In her first novel, Swimming, Joanna Hershon juggles a number of heady themes, from fraternal rivalry to fate to the perilous nature of desire. A layered narrative, this tale of familial struggle begins in the 1960s and ends three decades later, evoking such authors as Carolyn See or Carol Anshaw. Like them, Hershon painstakingly investigates the psychological innards of her characters, as if hoping to find what's hidden in their minds. Slowly and carefully she teases out motivations and misgivings, filling in the picture piece by piece.

At the heart of Swimming are the Wheeler brothers, Aaron and Jack, locked in a fierce competition. Aaron's handsome and successful, but repressed. Jack's an outlaw and a drifter, but seems to possess a freedom that eludes his more conventional brother. The boys grew up in the woods with a hippie mother and a stern, elusive father. The isolated house with its hidden pond has a curious power--it's the place where each character meets his or her ultimate test. The water itself becomes the symbol of the Wheeler family's soul, a cloudy medium in which some drown and some float. And indeed, the fallout from one tragic evening on the shores of the pond occupies most of the second half of Swimming.

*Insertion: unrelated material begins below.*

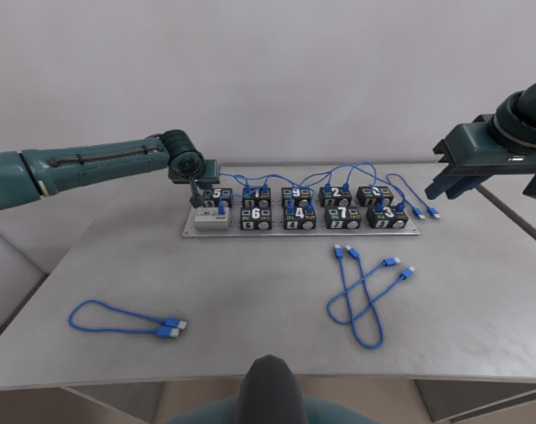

Hershon has mastered the art of the group scene, and her novel contains many well-wrought dinners, beer bashes, and restaurant meals--forced encounters, in which the Wheelers are nudged out of their shells. And she's got a fine eye for detail: at one dinner, for instance, Aaron notes that "his mother, though animated, looked exhausted, like someone who stayed up all night turning lights on and off." Such vivid observations, combined with accessible, well-delineated characters, make Swimming an absorbing read. --Ellen Williams

(retrieved from Amazon Mon, 14 Jan 2013 17:19:14 -0500)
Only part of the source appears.